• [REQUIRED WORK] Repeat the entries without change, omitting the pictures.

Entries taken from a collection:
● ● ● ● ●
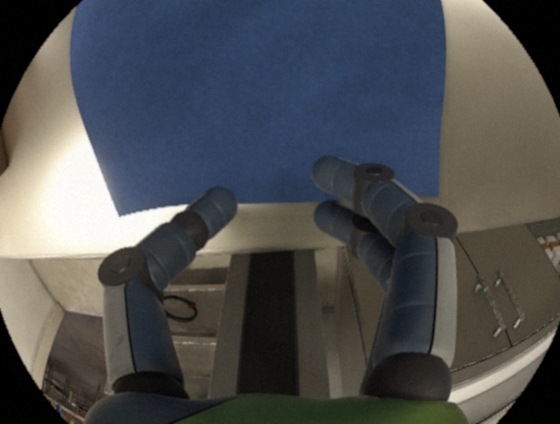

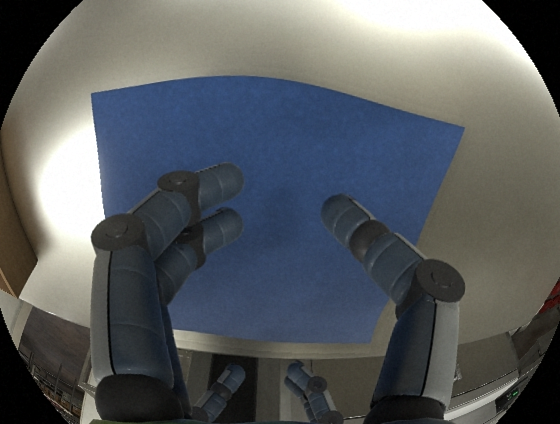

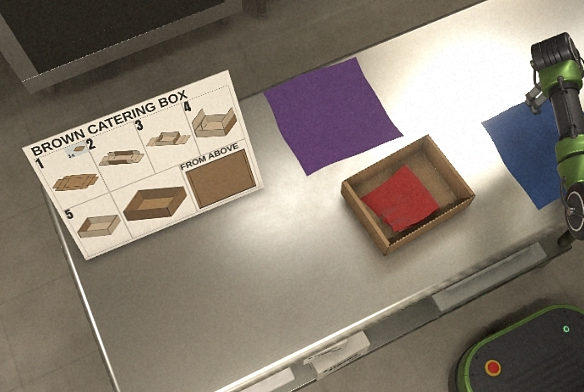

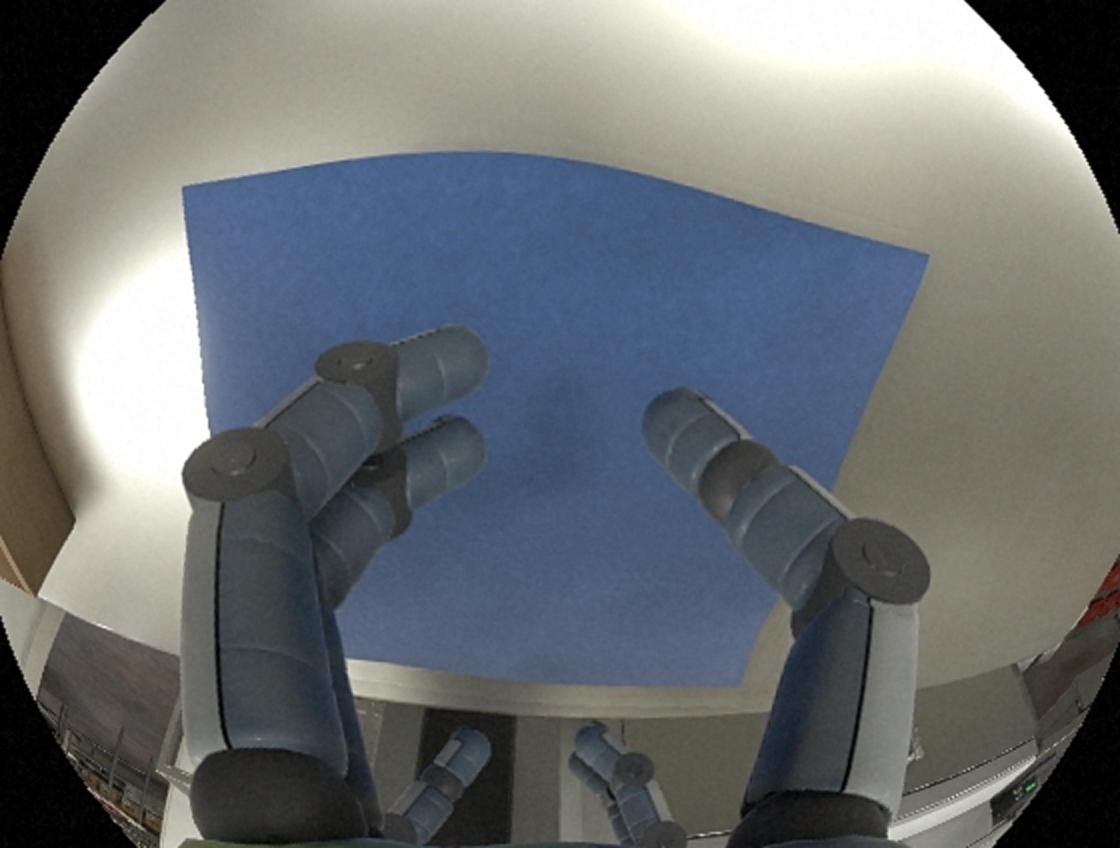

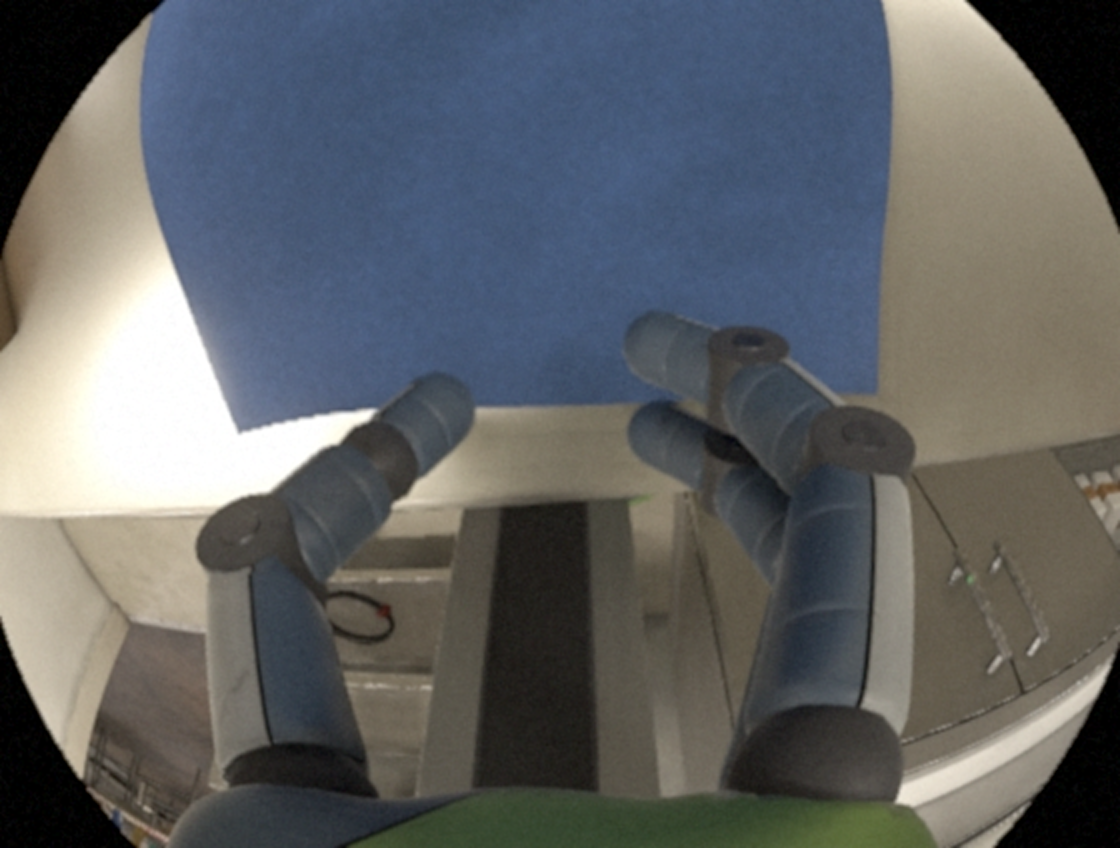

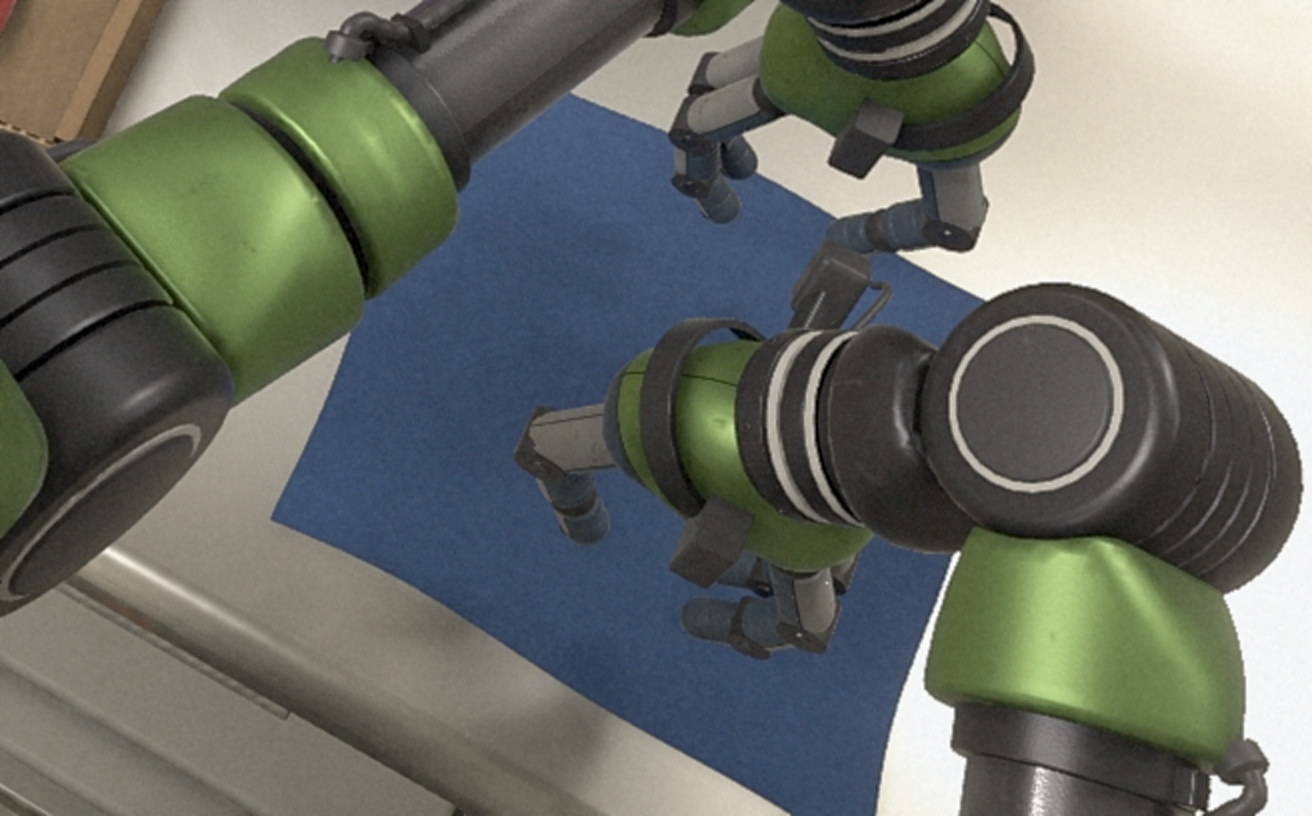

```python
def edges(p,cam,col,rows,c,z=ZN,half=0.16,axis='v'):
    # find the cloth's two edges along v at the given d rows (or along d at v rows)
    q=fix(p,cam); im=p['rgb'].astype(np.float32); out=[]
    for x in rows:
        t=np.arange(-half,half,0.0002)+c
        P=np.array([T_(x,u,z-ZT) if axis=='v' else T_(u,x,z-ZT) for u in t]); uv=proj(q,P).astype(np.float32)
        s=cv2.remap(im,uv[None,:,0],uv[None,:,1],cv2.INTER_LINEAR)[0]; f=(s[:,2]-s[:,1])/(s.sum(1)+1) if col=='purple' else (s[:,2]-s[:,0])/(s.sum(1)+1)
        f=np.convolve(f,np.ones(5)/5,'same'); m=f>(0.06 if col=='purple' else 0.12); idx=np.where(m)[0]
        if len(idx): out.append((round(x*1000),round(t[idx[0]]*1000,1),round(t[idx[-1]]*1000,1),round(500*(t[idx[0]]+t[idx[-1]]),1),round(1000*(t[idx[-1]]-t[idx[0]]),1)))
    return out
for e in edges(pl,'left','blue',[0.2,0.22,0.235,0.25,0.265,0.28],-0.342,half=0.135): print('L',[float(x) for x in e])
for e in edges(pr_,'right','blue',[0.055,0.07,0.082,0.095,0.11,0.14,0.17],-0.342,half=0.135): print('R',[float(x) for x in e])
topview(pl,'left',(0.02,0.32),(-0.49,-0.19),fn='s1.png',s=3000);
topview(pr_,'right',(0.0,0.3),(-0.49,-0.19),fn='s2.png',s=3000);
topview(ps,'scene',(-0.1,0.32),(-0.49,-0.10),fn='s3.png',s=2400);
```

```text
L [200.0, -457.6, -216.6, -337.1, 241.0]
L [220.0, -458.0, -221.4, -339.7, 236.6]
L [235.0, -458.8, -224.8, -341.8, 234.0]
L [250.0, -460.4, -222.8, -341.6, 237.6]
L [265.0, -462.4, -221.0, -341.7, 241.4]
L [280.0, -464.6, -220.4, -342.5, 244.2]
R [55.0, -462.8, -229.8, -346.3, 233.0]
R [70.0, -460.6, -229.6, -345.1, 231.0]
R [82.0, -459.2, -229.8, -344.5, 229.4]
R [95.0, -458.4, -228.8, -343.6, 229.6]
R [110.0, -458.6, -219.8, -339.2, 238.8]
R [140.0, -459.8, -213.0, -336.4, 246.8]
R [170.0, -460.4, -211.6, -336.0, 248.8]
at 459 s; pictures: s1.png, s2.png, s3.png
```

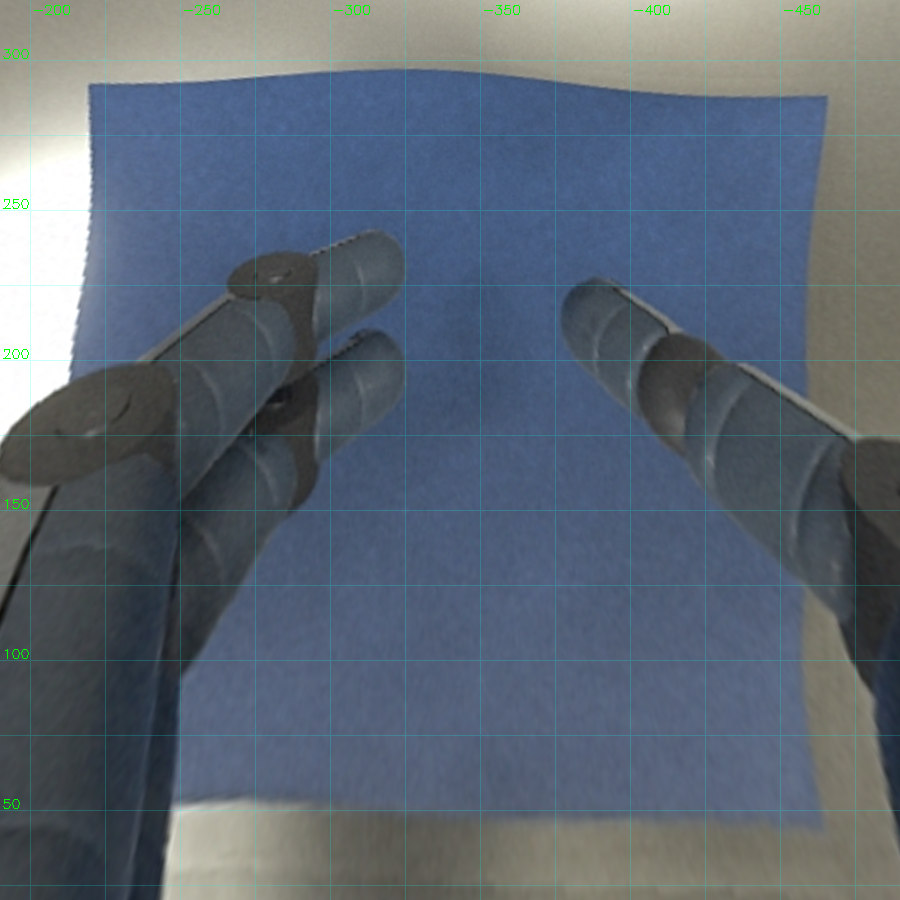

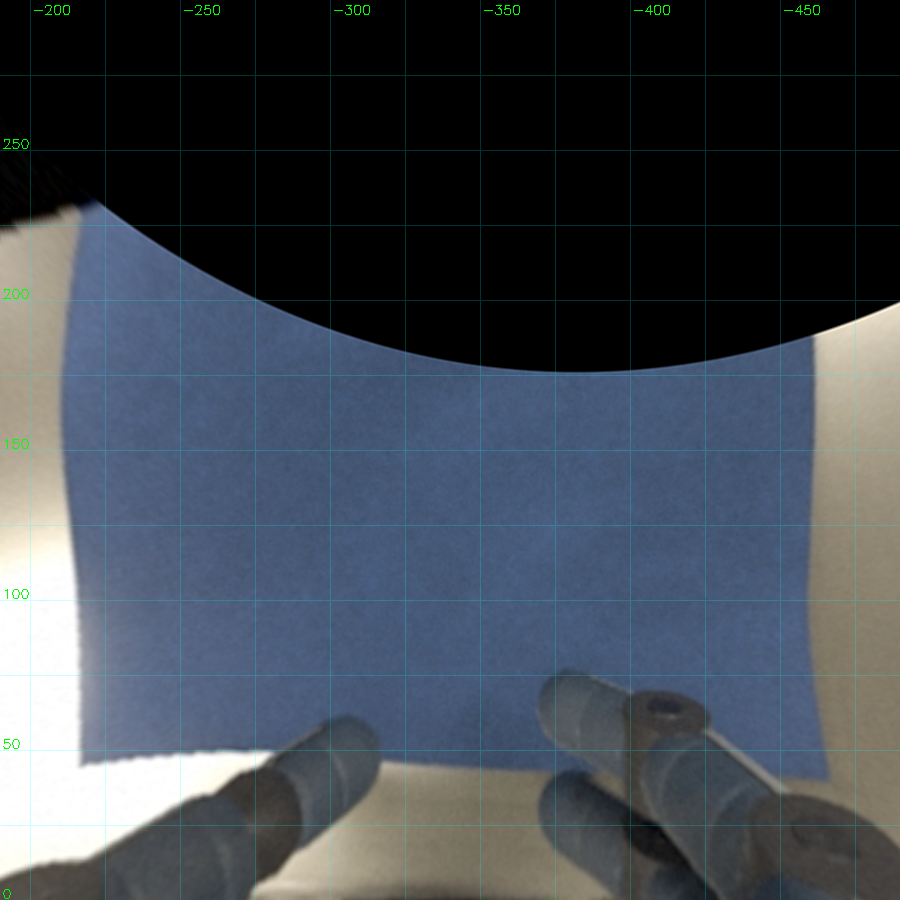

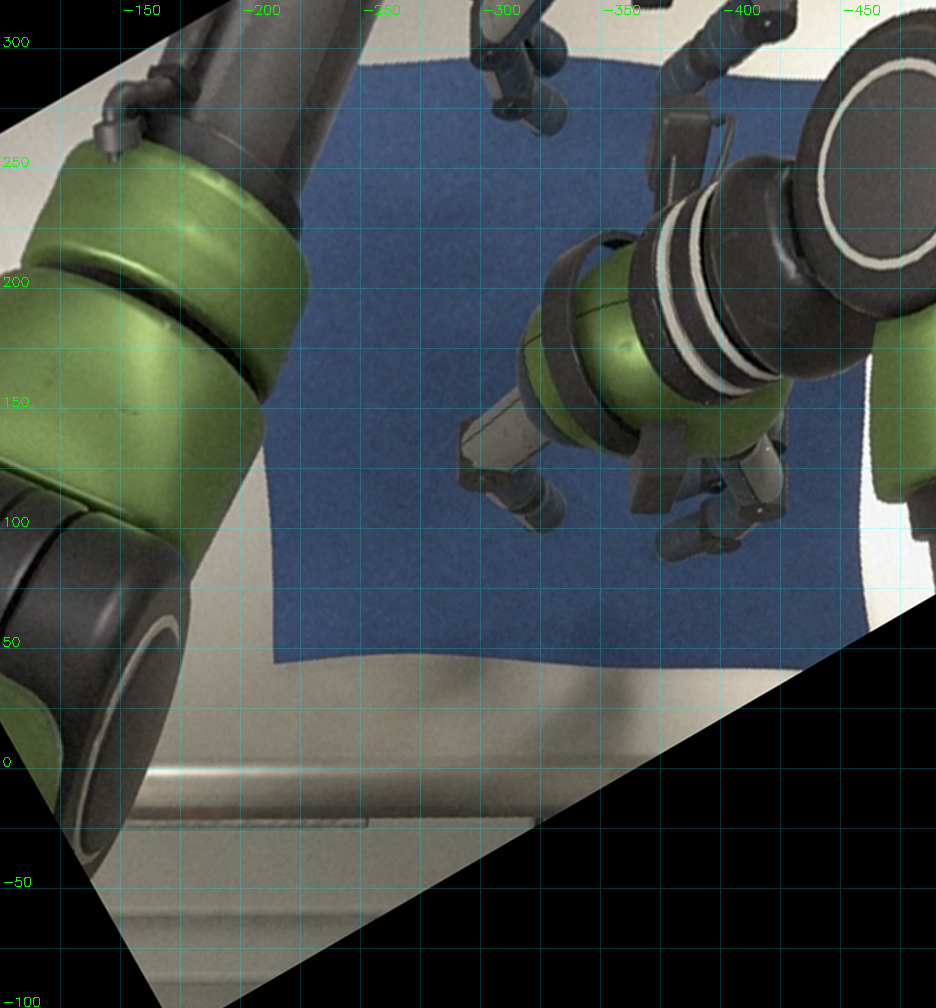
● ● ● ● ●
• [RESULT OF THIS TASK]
```python
def edges(p,cam,col,rows,c,z=ZN,half=0.16,axis='v'):
    # find the cloth's two edges along v at the given d rows (or along d at v rows)
    q=fix(p,cam); im=p['rgb'].astype(np.float32); out=[]
    for x in rows:
        t=np.arange(-half,half,0.0002)+c
        P=np.array([T_(x,u,z-ZT) if axis=='v' else T_(u,x,z-ZT) for u in t]); uv=proj(q,P).astype(np.float32)
        s=cv2.remap(im,uv[None,:,0],uv[None,:,1],cv2.INTER_LINEAR)[0]; f=(s[:,2]-s[:,1])/(s.sum(1)+1) if col=='purple' else (s[:,2]-s[:,0])/(s.sum(1)+1)
        f=np.convolve(f,np.ones(5)/5,'same'); m=f>(0.06 if col=='purple' else 0.12); idx=np.where(m)[0]
        if len(idx): out.append((round(x*1000),round(t[idx[0]]*1000,1),round(t[idx[-1]]*1000,1),round(500*(t[idx[0]]+t[idx[-1]]),1),round(1000*(t[idx[-1]]-t[idx[0]]),1)))
    return out
for e in edges(pl,'left','blue',[0.2,0.22,0.235,0.25,0.265,0.28],-0.342,half=0.135): print('L',[float(x) for x in e])
for e in edges(pr_,'right','blue',[0.055,0.07,0.082,0.095,0.11,0.14,0.17],-0.342,half=0.135): print('R',[float(x) for x in e])
topview(pl,'left',(0.02,0.32),(-0.49,-0.19),fn='s1.png',s=3000);
topview(pr_,'right',(0.0,0.3),(-0.49,-0.19),fn='s2.png',s=3000);
topview(ps,'scene',(-0.1,0.32),(-0.49,-0.10),fn='s3.png',s=2400);
```

```text
L [200.0, -457.6, -216.6, -337.1, 241.0]
L [220.0, -458.0, -221.4, -339.7, 236.6]
L [235.0, -458.8, -224.8, -341.8, 234.0]
L [250.0, -460.4, -222.8, -341.6, 237.6]
L [265.0, -462.4, -221.0, -341.7, 241.4]
L [280.0, -464.6, -220.4, -342.5, 244.2]
R [55.0, -462.8, -229.8, -346.3, 233.0]
R [70.0, -460.6, -229.6, -345.1, 231.0]
R [82.0, -459.2, -229.8, -344.5, 229.4]
R [95.0, -458.4, -228.8, -343.6, 229.6]
R [110.0, -458.6, -219.8, -339.2, 238.8]
R [140.0, -459.8, -213.0, -336.4, 246.8]
R [170.0, -460.4, -211.6, -336.0, 248.8]
at 459 s; pictures: s1.png, s2.png, s3.png
```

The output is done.